Письмо. Старый дряхлый конверт с пожелтевшими краями. Тина приподняла конверт…
Вот! Сердце ее заколотилось, хлопнула калитка, тетя Нюра вернулась с солью, вошла в комнату,- Тина по-прежнему сидит на стуле у окна, кулак ее не пуст, прикрыт книгой, она успела взять что надо и теперь снова читает о приключениях пожилого англичанина в стране негров, ничего, правда, не понимая, хотя дальше там происходят очень интересные события: одного из проводников хватает поперек туловища крокодил, но звучит меткий выстрел пожилого англичанина, и прожорливый хищник сражен наповал.
«Сходила бы в сад, вишен поела»,- советует добрая тетя Нюра. Она принесла из магазина пачку слежавшейся соли, жестяную коробку чая – высший сорт и эмалированное ведро – голубое снаружи, белое изнутри.
«Вы купили ведро? – спросила Тина.- Зачем?»
«В магазин завезли, все берут»,- ласково ответила тетя Нюра, но не объяснила зачем. Наверное, посолить что-нибудь в нем дяде Вале.
Тина поднимается, выходит в сад.
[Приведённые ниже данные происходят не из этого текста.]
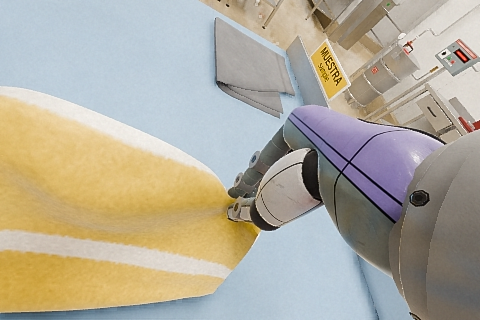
К ней тотчас подлетает тяжелый шмель, он висит перед глазами, словно кулак, словно микрофон-переводчик, угрожающе поднесенный на Межгалактическом Конгрессе, но Тина молчит, и он быстро удаляется – тело его превращается в точку, а гудение – в ничто.
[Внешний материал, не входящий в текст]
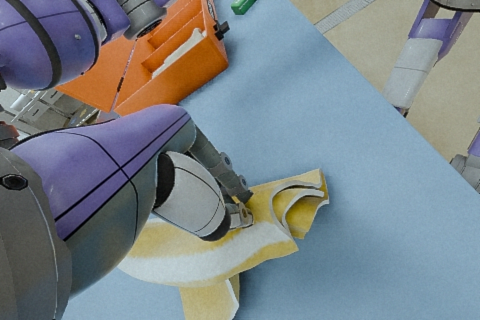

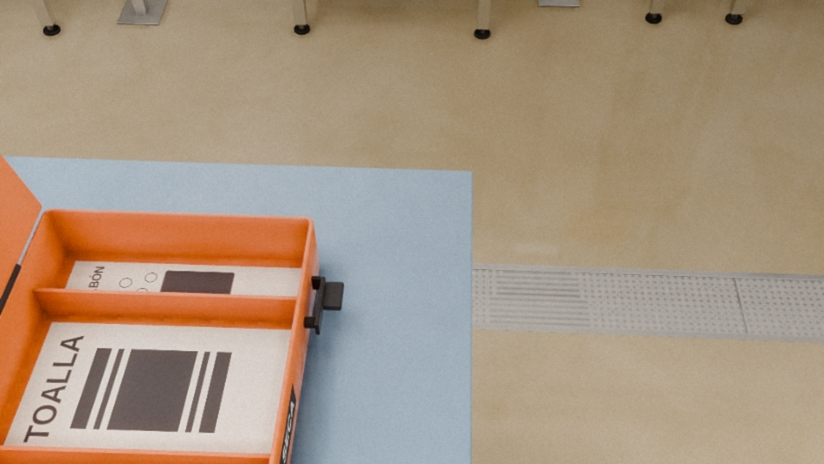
Безмолвные мошки заплясали у Тининого лица, едва она входит в тень дерева, Тина дует на мошек, но ничего не изменяется в их танце, будто и нет Тининого дуновения, будто бездыханная она, Тина.
Она дует еще несколько раз, а потом смотрит вверх и видит над собою – очень высоко – голубое небо, а близко – коричневую ветку и на ней вишню – в красном глянце, как наманикюренную.
Тина отрывает ее, кладет в рот – вишня катается между языком и нёбом, гладкая, как морской камушек, безвкусная и неживая, трудно поверить, что она может стать сладкой, для этого придется раздавить ее. И Тина сильно прижимает вишню языком к нёбу – теплые сладкие струи ударяют в десны. Тина выплевывает окровавленную косточку.
А потом огородами выходит на сухой серый проселок и по горячей пыли спускается вниз к реке, где мост и дорога.
А мальчик Коля в это утро песню сочинил.
Он проснулся, глянул из кровати в открытое окно, увидел, что мир за окном ранний, розовый, стеклянный, и услышал из глубины этого мира красивые хрустальные звуки. Тихую, но очень хорошую песню.
Мальчик Коля отбросил одеяло и подбежал к окну, чтоб получше расслышать и запомнить новое произведение, он думал, внизу идет парень по улице с транзистором, и вот поспешил не прозевать этого парня, но, глянув вниз, не увидел – ни парня с транзистором, ни кого-либо другого. Только две кошки медленно брели через дорогу – не оглядываясь и вразвалочку, как ходят они, когда думают, что люди их не видят.